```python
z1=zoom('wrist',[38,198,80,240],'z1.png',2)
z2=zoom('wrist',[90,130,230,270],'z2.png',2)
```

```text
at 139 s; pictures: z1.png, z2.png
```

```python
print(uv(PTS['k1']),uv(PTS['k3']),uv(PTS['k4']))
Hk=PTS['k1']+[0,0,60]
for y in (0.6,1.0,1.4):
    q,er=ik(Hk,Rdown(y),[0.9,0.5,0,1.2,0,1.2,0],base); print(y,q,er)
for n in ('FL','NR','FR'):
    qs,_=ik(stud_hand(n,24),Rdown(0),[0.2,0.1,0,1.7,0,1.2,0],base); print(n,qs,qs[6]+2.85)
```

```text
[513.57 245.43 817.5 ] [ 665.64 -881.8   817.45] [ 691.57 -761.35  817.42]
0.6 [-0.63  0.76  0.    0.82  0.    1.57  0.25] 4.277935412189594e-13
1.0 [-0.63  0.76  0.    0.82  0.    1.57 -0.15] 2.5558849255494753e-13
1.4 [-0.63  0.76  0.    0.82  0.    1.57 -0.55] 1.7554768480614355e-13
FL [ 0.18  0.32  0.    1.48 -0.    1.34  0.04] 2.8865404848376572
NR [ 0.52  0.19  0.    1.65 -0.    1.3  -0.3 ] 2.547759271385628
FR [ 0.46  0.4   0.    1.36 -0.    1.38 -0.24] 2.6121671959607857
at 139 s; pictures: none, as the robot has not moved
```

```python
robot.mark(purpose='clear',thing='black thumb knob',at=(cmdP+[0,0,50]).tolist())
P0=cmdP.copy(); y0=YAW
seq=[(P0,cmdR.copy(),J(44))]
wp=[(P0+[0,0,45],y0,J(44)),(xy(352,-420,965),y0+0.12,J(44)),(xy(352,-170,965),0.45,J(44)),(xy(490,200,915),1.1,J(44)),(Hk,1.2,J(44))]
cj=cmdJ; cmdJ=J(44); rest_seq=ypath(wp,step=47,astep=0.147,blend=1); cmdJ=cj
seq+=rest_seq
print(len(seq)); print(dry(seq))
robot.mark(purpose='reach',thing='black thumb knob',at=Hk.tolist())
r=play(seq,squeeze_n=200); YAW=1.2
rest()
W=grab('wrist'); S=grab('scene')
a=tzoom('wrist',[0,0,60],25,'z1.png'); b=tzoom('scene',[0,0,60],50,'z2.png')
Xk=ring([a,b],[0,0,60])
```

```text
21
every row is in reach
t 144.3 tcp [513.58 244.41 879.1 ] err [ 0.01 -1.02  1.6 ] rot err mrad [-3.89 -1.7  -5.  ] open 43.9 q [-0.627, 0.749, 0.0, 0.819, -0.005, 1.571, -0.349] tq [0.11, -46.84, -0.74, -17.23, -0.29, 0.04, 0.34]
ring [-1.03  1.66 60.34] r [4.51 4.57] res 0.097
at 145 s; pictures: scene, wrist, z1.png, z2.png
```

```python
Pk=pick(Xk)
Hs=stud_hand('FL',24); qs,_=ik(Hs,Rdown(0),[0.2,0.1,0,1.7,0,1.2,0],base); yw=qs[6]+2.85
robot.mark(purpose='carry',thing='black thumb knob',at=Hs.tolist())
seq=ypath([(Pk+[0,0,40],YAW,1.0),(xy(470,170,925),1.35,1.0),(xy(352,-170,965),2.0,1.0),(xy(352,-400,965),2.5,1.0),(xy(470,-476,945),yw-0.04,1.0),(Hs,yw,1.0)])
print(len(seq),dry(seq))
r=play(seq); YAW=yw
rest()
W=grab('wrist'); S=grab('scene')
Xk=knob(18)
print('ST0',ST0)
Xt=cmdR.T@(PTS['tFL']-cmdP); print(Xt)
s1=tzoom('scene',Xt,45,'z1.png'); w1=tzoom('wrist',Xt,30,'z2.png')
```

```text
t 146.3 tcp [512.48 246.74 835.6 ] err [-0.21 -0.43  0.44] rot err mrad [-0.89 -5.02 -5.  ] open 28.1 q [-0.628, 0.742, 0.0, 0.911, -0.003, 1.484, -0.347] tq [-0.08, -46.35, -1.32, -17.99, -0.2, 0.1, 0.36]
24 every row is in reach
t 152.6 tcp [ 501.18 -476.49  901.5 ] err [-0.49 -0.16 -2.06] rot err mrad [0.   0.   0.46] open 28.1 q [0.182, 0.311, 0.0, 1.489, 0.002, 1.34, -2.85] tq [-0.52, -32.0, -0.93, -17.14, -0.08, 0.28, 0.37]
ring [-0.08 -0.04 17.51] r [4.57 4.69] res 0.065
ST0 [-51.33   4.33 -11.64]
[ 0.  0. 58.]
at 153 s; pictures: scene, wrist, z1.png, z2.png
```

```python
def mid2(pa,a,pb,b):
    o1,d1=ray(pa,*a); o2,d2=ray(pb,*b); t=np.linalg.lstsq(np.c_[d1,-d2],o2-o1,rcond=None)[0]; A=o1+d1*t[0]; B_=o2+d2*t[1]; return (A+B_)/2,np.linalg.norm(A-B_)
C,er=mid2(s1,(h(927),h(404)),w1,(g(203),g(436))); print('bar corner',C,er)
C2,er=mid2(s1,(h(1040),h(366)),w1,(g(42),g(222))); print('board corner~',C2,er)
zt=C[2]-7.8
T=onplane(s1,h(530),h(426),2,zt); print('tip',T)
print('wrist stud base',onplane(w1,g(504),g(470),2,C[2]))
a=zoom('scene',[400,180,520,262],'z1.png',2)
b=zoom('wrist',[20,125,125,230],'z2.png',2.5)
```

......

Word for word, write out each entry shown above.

```python
z1=zoom('wrist',[38,198,80,240],'z1.png',2)
z2=zoom('wrist',[90,130,230,270],'z2.png',2)
```

```text
at 139 s; pictures: z1.png, z2.png
```

```python
print(uv(PTS['k1']),uv(PTS['k3']),uv(PTS['k4']))
Hk=PTS['k1']+[0,0,60]
for y in (0.6,1.0,1.4):
    q,er=ik(Hk,Rdown(y),[0.9,0.5,0,1.2,0,1.2,0],base); print(y,q,er)
for n in ('FL','NR','FR'):
    qs,_=ik(stud_hand(n,24),Rdown(0),[0.2,0.1,0,1.7,0,1.2,0],base); print(n,qs,qs[6]+2.85)
```

```text
[513.57 245.43 817.5 ] [ 665.64 -881.8   817.45] [ 691.57 -761.35  817.42]
0.6 [-0.63  0.76  0.    0.82  0.    1.57  0.25] 4.277935412189594e-13
1.0 [-0.63  0.76  0.    0.82  0.    1.57 -0.15] 2.5558849255494753e-13
1.4 [-0.63  0.76  0.    0.82  0.    1.57 -0.55] 1.7554768480614355e-13
FL [ 0.18  0.32  0.    1.48 -0.    1.34  0.04] 2.8865404848376572
NR [ 0.52  0.19  0.    1.65 -0.    1.3  -0.3 ] 2.547759271385628
FR [ 0.46  0.4   0.    1.36 -0.    1.38 -0.24] 2.6121671959607857
at 139 s; pictures: none, as the robot has not moved
```

```python
robot.mark(purpose='clear',thing='black thumb knob',at=(cmdP+[0,0,50]).tolist())
P0=cmdP.copy(); y0=YAW
seq=[(P0,cmdR.copy(),J(44))]
wp=[(P0+[0,0,45],y0,J(44)),(xy(352,-420,965),y0+0.12,J(44)),(xy(352,-170,965),0.45,J(44)),(xy(490,200,915),1.1,J(44)),(Hk,1.2,J(44))]
cj=cmdJ; cmdJ=J(44); rest_seq=ypath(wp,step=47,astep=0.147,blend=1); cmdJ=cj
seq+=rest_seq
print(len(seq)); print(dry(seq))
robot.mark(purpose='reach',thing='black thumb knob',at=Hk.tolist())
r=play(seq,squeeze_n=200); YAW=1.2
rest()
W=grab('wrist'); S=grab('scene')
a=tzoom('wrist',[0,0,60],25,'z1.png'); b=tzoom('scene',[0,0,60],50,'z2.png')
Xk=ring([a,b],[0,0,60])
```

```text
21
every row is in reach
t 144.3 tcp [513.58 244.41 879.1 ] err [ 0.01 -1.02  1.6 ] rot err mrad [-3.89 -1.7  -5.  ] open 43.9 q [-0.627, 0.749, 0.0, 0.819, -0.005, 1.571, -0.349] tq [0.11, -46.84, -0.74, -17.23, -0.29, 0.04, 0.34]
ring [-1.03  1.66 60.34] r [4.51 4.57] res 0.097
at 145 s; pictures: scene, wrist, z1.png, z2.png
```

```python
Pk=pick(Xk)
Hs=stud_hand('FL',24); qs,_=ik(Hs,Rdown(0),[0.2,0.1,0,1.7,0,1.2,0],base); yw=qs[6]+2.85
robot.mark(purpose='carry',thing='black thumb knob',at=Hs.tolist())
seq=ypath([(Pk+[0,0,40],YAW,1.0),(xy(470,170,925),1.35,1.0),(xy(352,-170,965),2.0,1.0),(xy(352,-400,965),2.5,1.0),(xy(470,-476,945),yw-0.04,1.0),(Hs,yw,1.0)])
print(len(seq),dry(seq))
r=play(seq); YAW=yw
rest()
W=grab('wrist'); S=grab('scene')
Xk=knob(18)
print('ST0',ST0)
Xt=cmdR.T@(PTS['tFL']-cmdP); print(Xt)
s1=tzoom('scene',Xt,45,'z1.png'); w1=tzoom('wrist',Xt,30,'z2.png')
```

```text
t 146.3 tcp [512.48 246.74 835.6 ] err [-0.21 -0.43  0.44] rot err mrad [-0.89 -5.02 -5.  ] open 28.1 q [-0.628, 0.742, 0.0, 0.911, -0.003, 1.484, -0.347] tq [-0.08, -46.35, -1.32, -17.99, -0.2, 0.1, 0.36]
24 every row is in reach
t 152.6 tcp [ 501.18 -476.49  901.5 ] err [-0.49 -0.16 -2.06] rot err mrad [0.   0.   0.46] open 28.1 q [0.182, 0.311, 0.0, 1.489, 0.002, 1.34, -2.85] tq [-0.52, -32.0, -0.93, -17.14, -0.08, 0.28, 0.37]
ring [-0.08 -0.04 17.51] r [4.57 4.69] res 0.065
ST0 [-51.33   4.33 -11.64]
[ 0.  0. 58.]
at 153 s; pictures: scene, wrist, z1.png, z2.png
```

```python
def mid2(pa,a,pb,b):
    o1,d1=ray(pa,*a); o2,d2=ray(pb,*b); t=np.linalg.lstsq(np.c_[d1,-d2],o2-o1,rcond=None)[0]; A=o1+d1*t[0]; B_=o2+d2*t[1]; return (A+B_)/2,np.linalg.norm(A-B_)
C,er=mid2(s1,(h(927),h(404)),w1,(g(203),g(436))); print('bar corner',C,er)
C2,er=mid2(s1,(h(1040),h(366)),w1,(g(42),g(222))); print('board corner~',C2,er)
zt=C[2]-7.8
T=onplane(s1,h(530),h(426),2,zt); print('tip',T)
print('wrist stud base',onplane(w1,g(504),g(470),2,C[2]))
a=zoom('scene',[400,180,520,262],'z1.png',2)
b=zoom('wrist',[20,125,125,230],'z2.png',2.5)
```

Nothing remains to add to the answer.